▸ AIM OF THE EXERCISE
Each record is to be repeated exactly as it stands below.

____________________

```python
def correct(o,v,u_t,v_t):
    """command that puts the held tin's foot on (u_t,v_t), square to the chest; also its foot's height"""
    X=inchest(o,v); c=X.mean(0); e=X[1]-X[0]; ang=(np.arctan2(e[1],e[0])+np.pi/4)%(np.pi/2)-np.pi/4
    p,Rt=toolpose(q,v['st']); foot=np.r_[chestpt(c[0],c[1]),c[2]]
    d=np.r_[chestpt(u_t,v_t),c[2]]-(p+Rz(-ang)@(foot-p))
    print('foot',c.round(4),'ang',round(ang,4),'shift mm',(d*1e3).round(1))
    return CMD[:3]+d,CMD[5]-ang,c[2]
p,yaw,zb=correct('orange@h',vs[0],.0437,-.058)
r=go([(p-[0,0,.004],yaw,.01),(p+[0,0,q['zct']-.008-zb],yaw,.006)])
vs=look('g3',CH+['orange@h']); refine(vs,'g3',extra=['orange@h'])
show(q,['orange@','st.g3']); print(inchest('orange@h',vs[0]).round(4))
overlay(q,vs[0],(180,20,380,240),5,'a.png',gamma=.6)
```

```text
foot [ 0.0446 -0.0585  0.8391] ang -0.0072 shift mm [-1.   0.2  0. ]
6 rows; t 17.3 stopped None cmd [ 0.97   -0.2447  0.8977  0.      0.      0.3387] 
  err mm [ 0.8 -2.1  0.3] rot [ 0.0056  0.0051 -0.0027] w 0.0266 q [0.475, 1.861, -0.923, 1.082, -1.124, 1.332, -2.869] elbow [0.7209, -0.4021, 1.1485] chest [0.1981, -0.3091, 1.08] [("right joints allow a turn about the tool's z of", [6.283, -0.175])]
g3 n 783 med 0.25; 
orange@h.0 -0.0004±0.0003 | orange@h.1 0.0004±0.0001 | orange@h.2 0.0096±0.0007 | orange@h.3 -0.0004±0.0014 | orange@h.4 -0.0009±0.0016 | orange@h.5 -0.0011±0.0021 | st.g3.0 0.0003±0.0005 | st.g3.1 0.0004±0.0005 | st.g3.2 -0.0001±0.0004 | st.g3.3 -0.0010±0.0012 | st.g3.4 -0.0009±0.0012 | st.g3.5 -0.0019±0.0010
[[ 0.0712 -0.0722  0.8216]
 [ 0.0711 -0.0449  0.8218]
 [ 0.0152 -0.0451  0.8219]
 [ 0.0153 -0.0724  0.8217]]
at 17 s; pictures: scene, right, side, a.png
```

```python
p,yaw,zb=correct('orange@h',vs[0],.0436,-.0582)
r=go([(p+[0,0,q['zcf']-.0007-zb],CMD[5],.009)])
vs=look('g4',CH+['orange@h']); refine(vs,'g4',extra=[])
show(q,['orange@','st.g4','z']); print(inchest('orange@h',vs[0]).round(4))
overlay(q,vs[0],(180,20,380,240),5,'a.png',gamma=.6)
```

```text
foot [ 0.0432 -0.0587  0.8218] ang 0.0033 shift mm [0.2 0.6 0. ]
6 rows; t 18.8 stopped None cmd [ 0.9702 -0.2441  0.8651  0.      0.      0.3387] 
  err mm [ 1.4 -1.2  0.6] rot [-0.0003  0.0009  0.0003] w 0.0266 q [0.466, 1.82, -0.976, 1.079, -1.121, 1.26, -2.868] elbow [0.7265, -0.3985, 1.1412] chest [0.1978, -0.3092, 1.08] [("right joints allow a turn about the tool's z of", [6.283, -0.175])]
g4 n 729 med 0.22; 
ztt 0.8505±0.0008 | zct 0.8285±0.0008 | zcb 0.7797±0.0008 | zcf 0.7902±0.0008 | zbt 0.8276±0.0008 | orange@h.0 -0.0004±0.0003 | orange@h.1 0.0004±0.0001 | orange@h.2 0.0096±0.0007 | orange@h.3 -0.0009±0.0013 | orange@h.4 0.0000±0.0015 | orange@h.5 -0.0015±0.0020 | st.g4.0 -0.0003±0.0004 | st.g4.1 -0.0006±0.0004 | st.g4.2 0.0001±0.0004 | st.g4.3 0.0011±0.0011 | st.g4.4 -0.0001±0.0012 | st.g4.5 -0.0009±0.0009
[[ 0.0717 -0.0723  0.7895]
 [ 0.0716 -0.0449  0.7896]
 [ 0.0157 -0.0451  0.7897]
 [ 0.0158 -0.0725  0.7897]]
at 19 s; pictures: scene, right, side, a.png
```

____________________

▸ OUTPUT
```python
def correct(o,v,u_t,v_t):
    """command that puts the held tin's foot on (u_t,v_t), square to the chest; also its foot's height"""
    X=inchest(o,v); c=X.mean(0); e=X[1]-X[0]; ang=(np.arctan2(e[1],e[0])+np.pi/4)%(np.pi/2)-np.pi/4
    p,Rt=toolpose(q,v['st']); foot=np.r_[chestpt(c[0],c[1]),c[2]]
    d=np.r_[chestpt(u_t,v_t),c[2]]-(p+Rz(-ang)@(foot-p))
    print('foot',c.round(4),'ang',round(ang,4),'shift mm',(d*1e3).round(1))
    return CMD[:3]+d,CMD[5]-ang,c[2]
p,yaw,zb=correct('orange@h',vs[0],.0437,-.058)
r=go([(p-[0,0,.004],yaw,.01),(p+[0,0,q['zct']-.008-zb],yaw,.006)])
vs=look('g3',CH+['orange@h']); refine(vs,'g3',extra=['orange@h'])
show(q,['orange@','st.g3']); print(inchest('orange@h',vs[0]).round(4))
overlay(q,vs[0],(180,20,380,240),5,'a.png',gamma=.6)
```

```text
foot [ 0.0446 -0.0585  0.8391] ang -0.0072 shift mm [-1.   0.2  0. ]
6 rows; t 17.3 stopped None cmd [ 0.97   -0.2447  0.8977  0.      0.      0.3387] 
  err mm [ 0.8 -2.1  0.3] rot [ 0.0056  0.0051 -0.0027] w 0.0266 q [0.475, 1.861, -0.923, 1.082, -1.124, 1.332, -2.869] elbow [0.7209, -0.4021, 1.1485] chest [0.1981, -0.3091, 1.08] [("right joints allow a turn about the tool's z of", [6.283, -0.175])]
g3 n 783 med 0.25; 
orange@h.0 -0.0004±0.0003 | orange@h.1 0.0004±0.0001 | orange@h.2 0.0096±0.0007 | orange@h.3 -0.0004±0.0014 | orange@h.4 -0.0009±0.0016 | orange@h.5 -0.0011±0.0021 | st.g3.0 0.0003±0.0005 | st.g3.1 0.0004±0.0005 | st.g3.2 -0.0001±0.0004 | st.g3.3 -0.0010±0.0012 | st.g3.4 -0.0009±0.0012 | st.g3.5 -0.0019±0.0010
[[ 0.0712 -0.0722  0.8216]
 [ 0.0711 -0.0449  0.8218]
 [ 0.0152 -0.0451  0.8219]
 [ 0.0153 -0.0724  0.8217]]
at 17 s; pictures: scene, right, side, a.png
```

```python
p,yaw,zb=correct('orange@h',vs[0],.0436,-.0582)
r=go([(p+[0,0,q['zcf']-.0007-zb],CMD[5],.009)])
vs=look('g4',CH+['orange@h']); refine(vs,'g4',extra=[])
show(q,['orange@','st.g4','z']); print(inchest('orange@h',vs[0]).round(4))
overlay(q,vs[0],(180,20,380,240),5,'a.png',gamma=.6)
```

```text
foot [ 0.0432 -0.0587  0.8218] ang 0.0033 shift mm [0.2 0.6 0. ]
6 rows; t 18.8 stopped None cmd [ 0.9702 -0.2441  0.8651  0.      0.      0.3387] 
  err mm [ 1.4 -1.2  0.6] rot [-0.0003  0.0009  0.0003] w 0.0266 q [0.466, 1.82, -0.976, 1.079, -1.121, 1.26, -2.868] elbow [0.7265, -0.3985, 1.1412] chest [0.1978, -0.3092, 1.08] [("right joints allow a turn about the tool's z of", [6.283, -0.175])]
g4 n 729 med 0.22; 
ztt 0.8505±0.0008 | zct 0.8285±0.0008 | zcb 0.7797±0.0008 | zcf 0.7902±0.0008 | zbt 0.8276±0.0008 | orange@h.0 -0.0004±0.0003 | orange@h.1 0.0004±0.0001 | orange@h.2 0.0096±0.0007 | orange@h.3 -0.0009±0.0013 | orange@h.4 0.0000±0.0015 | orange@h.5 -0.0015±0.0020 | st.g4.0 -0.0003±0.0004 | st.g4.1 -0.0006±0.0004 | st.g4.2 0.0001±0.0004 | st.g4.3 0.0011±0.0011 | st.g4.4 -0.0001±0.0012 | st.g4.5 -0.0009±0.0009
[[ 0.0717 -0.0723  0.7895]
 [ 0.0716 -0.0449  0.7896]
 [ 0.0157 -0.0451  0.7897]
 [ 0.0158 -0.0725  0.7897]]
at 19 s; pictures: scene, right, side, a.png
```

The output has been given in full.